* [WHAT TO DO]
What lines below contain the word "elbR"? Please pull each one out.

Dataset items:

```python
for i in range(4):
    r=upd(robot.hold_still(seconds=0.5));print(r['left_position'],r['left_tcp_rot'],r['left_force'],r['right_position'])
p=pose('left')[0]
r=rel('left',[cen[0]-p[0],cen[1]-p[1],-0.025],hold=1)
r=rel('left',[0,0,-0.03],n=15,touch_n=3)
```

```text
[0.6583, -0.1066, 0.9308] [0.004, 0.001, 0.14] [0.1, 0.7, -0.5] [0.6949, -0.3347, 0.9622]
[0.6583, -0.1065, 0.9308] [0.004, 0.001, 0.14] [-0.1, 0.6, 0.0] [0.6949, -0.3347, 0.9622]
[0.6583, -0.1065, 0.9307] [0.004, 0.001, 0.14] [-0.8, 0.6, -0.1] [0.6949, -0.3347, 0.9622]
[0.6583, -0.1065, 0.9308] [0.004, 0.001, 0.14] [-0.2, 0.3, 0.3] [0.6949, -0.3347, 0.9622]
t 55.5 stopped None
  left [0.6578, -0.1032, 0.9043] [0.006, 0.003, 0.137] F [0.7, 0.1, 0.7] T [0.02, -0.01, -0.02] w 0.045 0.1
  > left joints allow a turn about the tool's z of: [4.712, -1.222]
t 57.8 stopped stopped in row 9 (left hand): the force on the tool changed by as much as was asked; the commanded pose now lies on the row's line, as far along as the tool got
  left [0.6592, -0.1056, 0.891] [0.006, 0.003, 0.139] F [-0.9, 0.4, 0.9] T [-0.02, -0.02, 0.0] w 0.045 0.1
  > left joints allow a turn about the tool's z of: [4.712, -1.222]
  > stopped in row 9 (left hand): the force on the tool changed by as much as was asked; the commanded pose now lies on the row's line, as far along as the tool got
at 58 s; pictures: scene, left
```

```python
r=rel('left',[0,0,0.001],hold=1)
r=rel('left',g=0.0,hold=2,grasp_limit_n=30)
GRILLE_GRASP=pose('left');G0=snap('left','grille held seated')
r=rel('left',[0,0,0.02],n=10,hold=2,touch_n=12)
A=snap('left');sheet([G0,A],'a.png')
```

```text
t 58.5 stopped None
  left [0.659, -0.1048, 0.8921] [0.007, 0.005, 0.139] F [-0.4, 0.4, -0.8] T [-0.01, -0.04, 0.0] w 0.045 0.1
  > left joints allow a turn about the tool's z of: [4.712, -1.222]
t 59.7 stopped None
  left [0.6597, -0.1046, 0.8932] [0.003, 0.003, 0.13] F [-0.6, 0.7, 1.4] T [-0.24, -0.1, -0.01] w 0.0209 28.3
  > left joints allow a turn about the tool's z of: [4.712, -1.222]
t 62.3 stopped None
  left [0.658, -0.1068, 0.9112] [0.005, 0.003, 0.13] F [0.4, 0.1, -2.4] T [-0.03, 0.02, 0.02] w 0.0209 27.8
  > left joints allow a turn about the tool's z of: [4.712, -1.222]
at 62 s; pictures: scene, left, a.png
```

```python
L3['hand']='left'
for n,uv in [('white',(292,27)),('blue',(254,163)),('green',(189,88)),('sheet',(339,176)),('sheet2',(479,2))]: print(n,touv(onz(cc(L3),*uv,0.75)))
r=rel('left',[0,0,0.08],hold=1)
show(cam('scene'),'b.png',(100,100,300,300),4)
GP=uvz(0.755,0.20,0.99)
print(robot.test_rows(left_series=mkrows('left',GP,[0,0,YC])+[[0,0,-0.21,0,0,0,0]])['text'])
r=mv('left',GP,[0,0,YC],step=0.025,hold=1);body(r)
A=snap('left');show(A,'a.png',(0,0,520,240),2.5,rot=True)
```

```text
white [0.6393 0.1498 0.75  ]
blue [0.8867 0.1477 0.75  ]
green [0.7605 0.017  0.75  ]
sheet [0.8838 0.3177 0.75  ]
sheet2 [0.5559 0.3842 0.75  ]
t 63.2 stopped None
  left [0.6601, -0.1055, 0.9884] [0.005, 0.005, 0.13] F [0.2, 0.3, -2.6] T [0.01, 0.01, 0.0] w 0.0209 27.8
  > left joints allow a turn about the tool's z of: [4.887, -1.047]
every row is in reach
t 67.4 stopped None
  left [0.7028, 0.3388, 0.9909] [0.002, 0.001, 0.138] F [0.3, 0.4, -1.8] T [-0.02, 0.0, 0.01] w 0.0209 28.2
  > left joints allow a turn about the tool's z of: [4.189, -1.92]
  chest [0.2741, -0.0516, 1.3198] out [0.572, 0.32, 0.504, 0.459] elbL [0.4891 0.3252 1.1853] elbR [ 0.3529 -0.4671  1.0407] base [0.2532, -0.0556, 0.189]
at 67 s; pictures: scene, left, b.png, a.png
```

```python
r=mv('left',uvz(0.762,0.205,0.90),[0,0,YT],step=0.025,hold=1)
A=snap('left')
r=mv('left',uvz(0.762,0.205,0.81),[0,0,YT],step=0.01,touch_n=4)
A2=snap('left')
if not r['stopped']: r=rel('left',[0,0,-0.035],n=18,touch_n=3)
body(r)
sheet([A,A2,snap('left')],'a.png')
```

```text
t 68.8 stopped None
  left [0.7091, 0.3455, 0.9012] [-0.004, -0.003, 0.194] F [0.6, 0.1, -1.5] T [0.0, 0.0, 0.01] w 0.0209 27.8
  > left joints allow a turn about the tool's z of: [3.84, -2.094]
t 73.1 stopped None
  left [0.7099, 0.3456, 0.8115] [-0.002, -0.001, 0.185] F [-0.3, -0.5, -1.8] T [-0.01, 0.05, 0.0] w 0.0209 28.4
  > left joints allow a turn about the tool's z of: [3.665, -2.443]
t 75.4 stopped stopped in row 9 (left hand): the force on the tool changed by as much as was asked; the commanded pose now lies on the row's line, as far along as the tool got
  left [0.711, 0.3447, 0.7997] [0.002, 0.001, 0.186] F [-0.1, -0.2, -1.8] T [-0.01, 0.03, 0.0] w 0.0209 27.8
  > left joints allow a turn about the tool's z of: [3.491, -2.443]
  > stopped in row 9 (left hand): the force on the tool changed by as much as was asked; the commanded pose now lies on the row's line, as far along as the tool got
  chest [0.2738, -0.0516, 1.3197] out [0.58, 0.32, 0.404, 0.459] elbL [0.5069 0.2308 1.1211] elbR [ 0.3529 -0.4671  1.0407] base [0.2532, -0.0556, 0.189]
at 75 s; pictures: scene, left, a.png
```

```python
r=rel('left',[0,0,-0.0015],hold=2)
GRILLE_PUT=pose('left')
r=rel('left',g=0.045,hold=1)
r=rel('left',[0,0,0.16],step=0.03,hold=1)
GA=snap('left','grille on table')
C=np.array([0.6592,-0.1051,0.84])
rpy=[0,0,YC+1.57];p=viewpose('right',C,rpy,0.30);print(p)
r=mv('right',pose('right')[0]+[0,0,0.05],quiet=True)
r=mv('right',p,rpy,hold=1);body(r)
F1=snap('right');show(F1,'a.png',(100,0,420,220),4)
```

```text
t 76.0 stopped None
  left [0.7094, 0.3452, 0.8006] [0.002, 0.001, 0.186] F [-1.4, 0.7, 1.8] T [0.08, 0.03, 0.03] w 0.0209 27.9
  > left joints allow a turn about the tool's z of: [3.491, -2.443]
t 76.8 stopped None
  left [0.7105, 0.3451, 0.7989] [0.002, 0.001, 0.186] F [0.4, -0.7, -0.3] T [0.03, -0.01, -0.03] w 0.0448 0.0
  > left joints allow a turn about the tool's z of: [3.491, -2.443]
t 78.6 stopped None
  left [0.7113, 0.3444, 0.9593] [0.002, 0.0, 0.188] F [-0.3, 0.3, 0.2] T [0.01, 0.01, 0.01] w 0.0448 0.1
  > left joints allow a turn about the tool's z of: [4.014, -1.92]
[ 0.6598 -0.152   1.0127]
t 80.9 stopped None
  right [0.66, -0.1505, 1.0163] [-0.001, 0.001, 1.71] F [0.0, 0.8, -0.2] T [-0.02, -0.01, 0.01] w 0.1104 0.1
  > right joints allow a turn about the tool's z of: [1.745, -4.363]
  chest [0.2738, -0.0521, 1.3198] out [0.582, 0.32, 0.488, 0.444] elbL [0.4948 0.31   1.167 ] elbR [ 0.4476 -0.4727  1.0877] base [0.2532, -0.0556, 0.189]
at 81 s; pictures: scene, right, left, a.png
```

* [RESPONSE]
  chest [0.2741, -0.0516, 1.3198] out [0.572, 0.32, 0.504, 0.459] elbL [0.4891 0.3252 1.1853] elbR [ 0.3529 -0.4671  1.0407] base [0.2532, -0.0556, 0.189]
  chest [0.2738, -0.0516, 1.3197] out [0.58, 0.32, 0.404, 0.459] elbL [0.5069 0.2308 1.1211] elbR [ 0.3529 -0.4671  1.0407] base [0.2532, -0.0556, 0.189]
  chest [0.2738, -0.0521, 1.3198] out [0.582, 0.32, 0.488, 0.444] elbL [0.4948 0.31   1.167 ] elbR [ 0.4476 -0.4727  1.0877] base [0.2532, -0.0556, 0.189]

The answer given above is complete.